Monday, August 30, 2010

Another Change

The house is quiet now without the burbling humidifier on the O2 tank or the click of the on-demand oxygen concentrator. I can sit in his place at the head of the kitchen table and enjoy the full spectrum view of garden and trees from here. I can turn on lights and make noise in the middle of the night and throw away the old fashioned Corelware dishes we've had for 28 years.

And I can wail and rant because I have all the opportunities for changes and adventure I can create and do alone. It's just that I don't want to do any of them today.

In one short moment, in the early hours of 8/28, his life stopped. Our life together came to an end.

I never, ever, thought I would be a widow. In the middle of the morphine and tube drainings. . . while I was immersed in and focused on his needs and wants, I lost myself more totally than I had before his illness. I craved the proximity of his body, patting and rubbing it whenever I was near. A dose of medicine or a bite of food always concluded with a kiss . . . a hug . . . a meaningful stare.

On the day before he died, I began letting him go in a ceremony for myself where I regrounded thickly with Earth and Sky. On that afternoon, I retrieved the energetic cords binding me to the layers of his body and chakras. I feel those cords now, writhing like octopus arms, searching for a hand hold on something or somebody else. Each time I sense the grasping, I wrap my arms around myself and hold on tight to this person I think I am at this time.

I know I am not broken, only overwhelmed with an indescribable sadness for the loss of this man who shared his life with me and the daily opportunities we gave each other to do just that.

Thursday, August 26, 2010

And Watching

What to say? Nothing bubbles from the well of numbness beginning to creep beneath my skin. My face feels dead, a mask with dark circles and sagging cheeks unable to lift into a smile unless a special moment occurs to warm my heart.

He is being brave and cracking jokes about his situation. Then he quiets, and we stare at each other. That's when I try to memorize the way the lines crinkle at the edges of his eyes, and how his mustached upper lip pulls back across his teeth, and notice his eyes glint with a shade of his old, merry twinkle.

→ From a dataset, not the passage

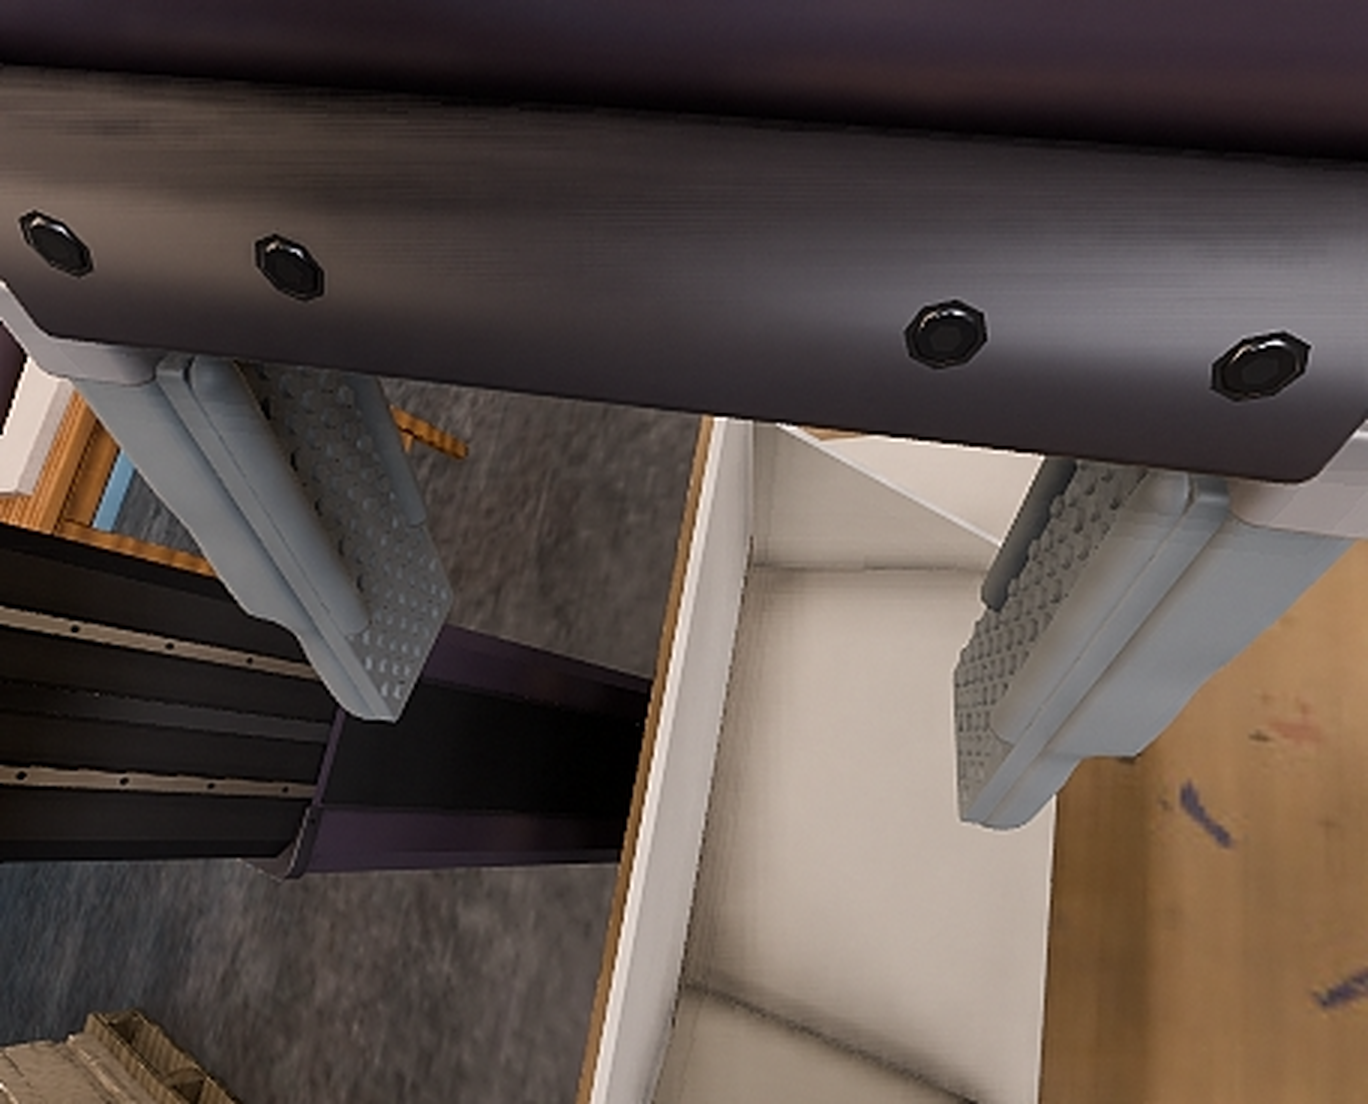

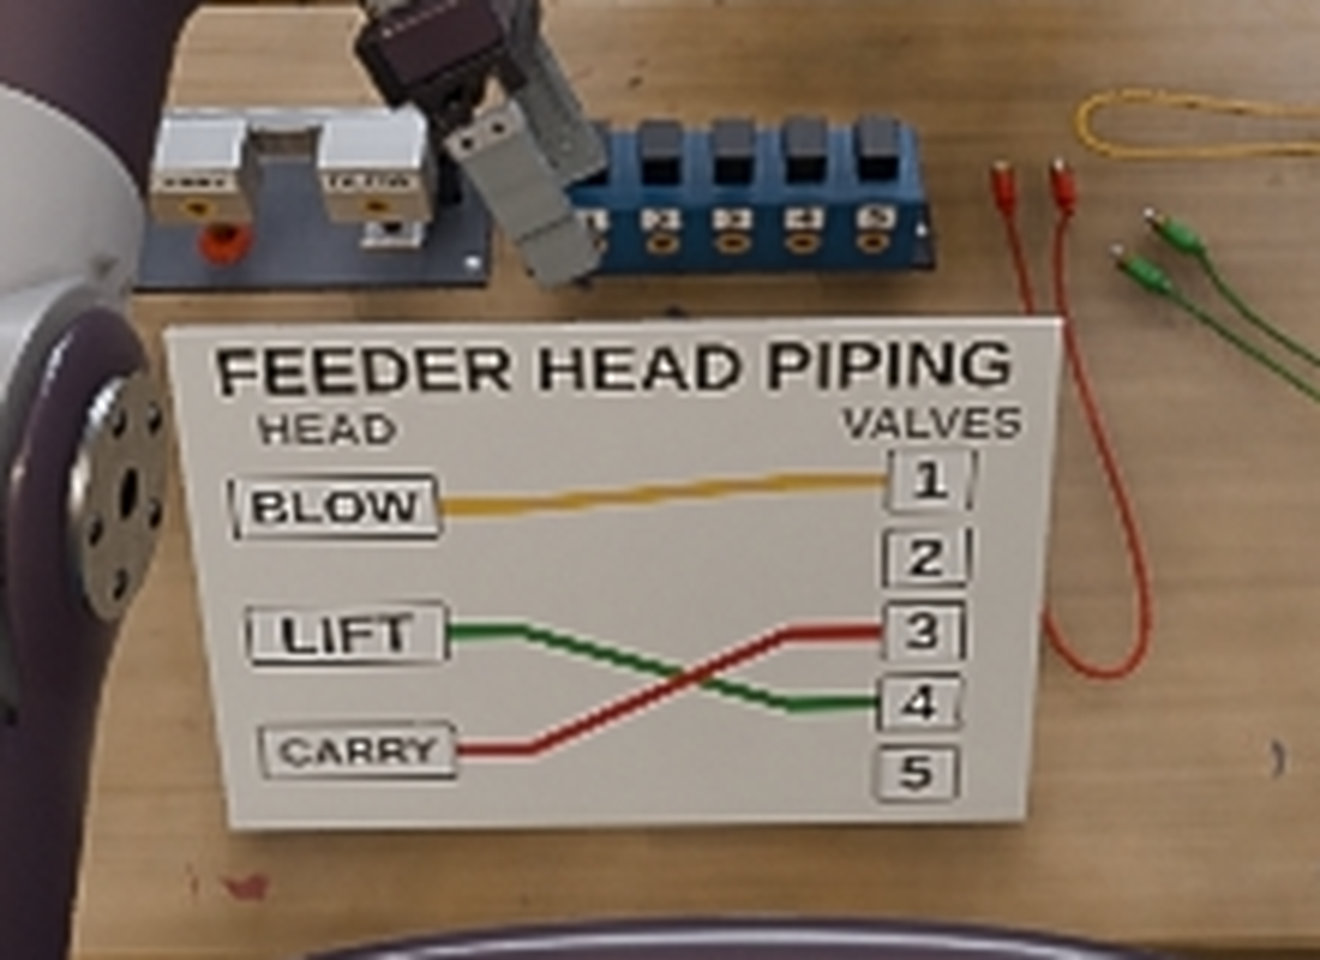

To watch him struggle to breathe breaks my heart. To see his strong frame shrivel from lack of food that won't pass the pressure-filled sac around his heart makes me want to scream at this cancer, “Leave him alone. Let him die with a robust body.” But cancer doesn't work that way, and neither does death.

Dying in the prime of life happens by accident or design. For too many of us, we have to have our skin and muscles wither until they turn to dust or ash.

My only consolation with this anguish is that when he stops breathing, I will probably say, “Thank God.”

Wednesday, August 11, 2010

Waiting

Feels like I'm sitting on a powder keg, watching a lit fuse slowly burn closer and close to my perch. I'm not tethered to the keg, more like immobilized. There is nowhere to go, no way to escape.

Anxiety builds in my chest, making it tight. I frighten myself with feelings of left chest pain, tendrils of dull to sharp aches moving up and down my arm. Then I take my Chinese anti-anxiety pills or my Rescue Remedy and settle again, trying to ignore the flame moving closer to explode the reality of what has been my life as a wife.

Looking at whatever is around me helps. Daytime helps, unless I become overwhelmed with my need to control. I pester my husband, “How do you feel? Do you need oxygen? Or Morphine? Or what do you think we will need to do toward the end? Or what do you want to eat? Or how do you think you are going to feel when the accumulation of fluid around your heart squeezes it to death?”

He looks at me, shaking his head, and a grin spreads underneath his beard. “I don't know. I've never done this before.” We laugh. I settle again.

Nights are hardest because the darkness makes my worries more apparent. I startled awake one night and heard no breathing next to me. Patting his warm back reassured me, but I wanted to know his pulse so I scooted out of my side of the bed to his and searched for his wrist. His deep voice resonated from the pillows, “I'm breathing. Go back to sleep.”

So I returned to my side of the bed and counted his respirations as if they were sheep jumping a fence and finally drifted away, for a time, from the shortening fuse of his life.

Thursday, August 5, 2010

A Metaphor

The idea of death being an ugly, scaly, fire-breathing dragon challenges me to fabricate a shining sword and take on the conquest to try to eradicate this demon from our lives. Staking out a protective bubble around my husband, I thrust and parry until I'm breathless and fatigued.

It is not my fight.

Even when my husband describes his vision of the next experience as 'his next adventure', I want to help by using my sturdy implement to slash the energetic filaments connecting him to this world in an attempt to make his transition quicker and easier.

It is not for me to untie the knots binding him to this life. I can only release my ties to him.

My imaginary sword seems useless until I secure it, warrior-style, in a scabbard along my spine. There my steely blade strengthens my being so I can walk beside him until we part, and I have to go on alone.